自分の少年時代、少女時代に戻してくれるのが子どもの与えてくれた時間だと思うんです。この、子どもに与えられている時間が二度と味わえないと思うと、愛おしくなってきませんか? 夜泣きする赤ちゃんの顔だって、2、3ヶ月したらもう見られないし、泣き声も変わるし。声変わりする前の男の子の声なんて、たっぷり味わっておかないと二度ともらえないよ。だから、その巻き返しのできない時間の瞬間瞬間を愛おしく思えば、子育ての同じ苦行ばかりをずっと永続的に繰り返すわけではなく、だんだん子どもは成長していくのだから、先々の楽しみになると思いますね。
――思春期でやんちゃなお子さんに手を焼く場合はどうしたら良いですか?
あまりに人に迷惑をかけたり傷つけたりしたらガツンと言わなければいけないこともあるでしょうね。その時は、思いっきり本気で言わないといけません。「他人を傷つけているからではなく、人を傷つけているお前が傷つくのが許せない」という気持ちを持って。人が言ったからではなく、あなたの人生のためにやめなさいということを言いたいんです。大声を出している子どもに対しても、「ほら、怒られるから静かにしなさい」という親がいるけど、怒られるからではなく、大声を出すからいけないのだということを教えたり。「にらまれるからやめなさい!」ではなくて、「にらまれる前にやめることがあるでしょう?」っていうことですね。

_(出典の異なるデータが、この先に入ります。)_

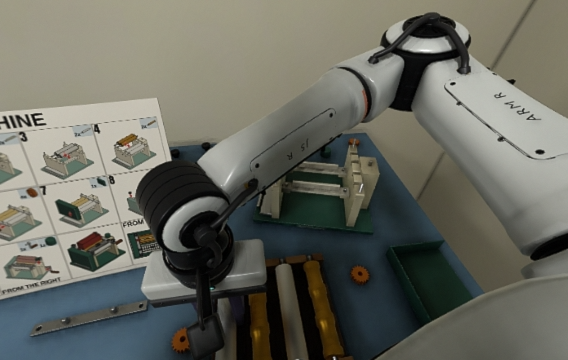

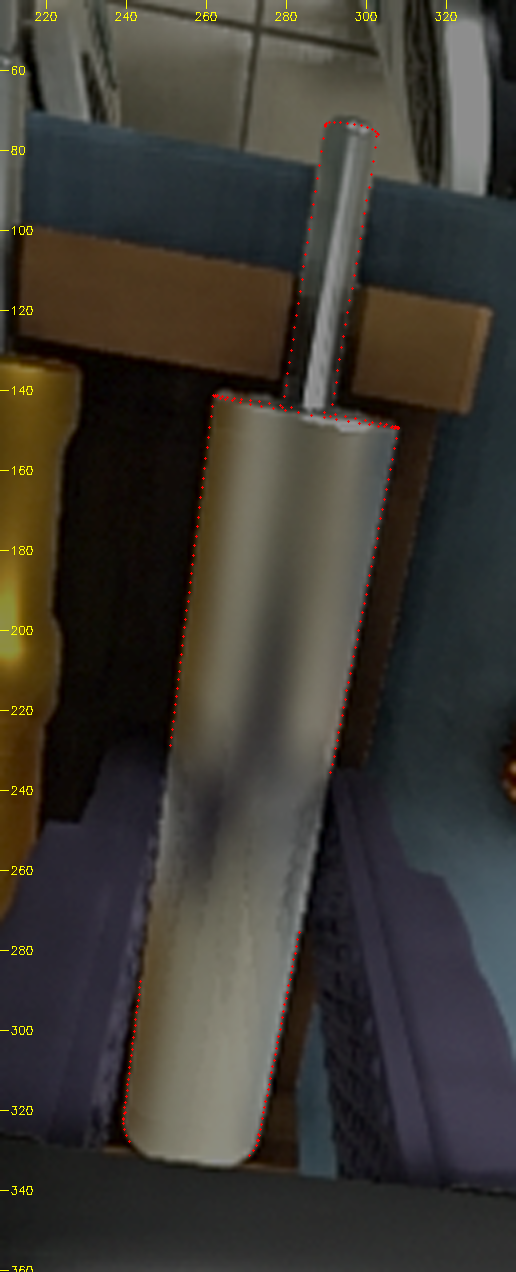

――仲良し親子でありながら、親としての威厳を保つコツは?
友達親子ってよく言われるのだけど、ちっちも僕もそういう言われ方は嫌いなんです。同じような格好をして、同じ趣味で、仲良いでしょ? っていうのは世の中いっぱいいるけど、親と子は同等ではなく、子がいつでも親を尊敬したいという状況を親が体で伝えていくっていう姿勢が大事です。「大人になったら、こういう大人になりたい」っていう、友達には求めないものがあって。そういう距離感がいつでもあった上でめちゃくちゃ仲が良いっていうのが理想的だと思います。
例えば、特に女子の親子で同じアイドルを追いかける人など、それはそれでいいと思うので否定はしないのだけど、友達親子として親が同等と言い続けると子どもも親と同等だと勘違いしてしまっていたりするケースが多いのですよね。親は絶対的に先を行く存在であって、見本を示しながら、命を捨ててでも子を守るっていう覚悟があるべきだと思っているんです。親が子どもと同等な友達だとしたら、そこまでの覚悟は持てなくなるでしょう?
――ちっちさんと仲が良いですが、仕事でもプライベートでも一緒にいて煙たがられたりはしませんか?
ないです。すごく一緒に居たがりますし、僕がめちゃくちゃ変なふざけ方をしても、いつも喜んで。不思議がったりもしてるけど、「そういうことができる人に私はなりたい」っていつも言っています(笑)。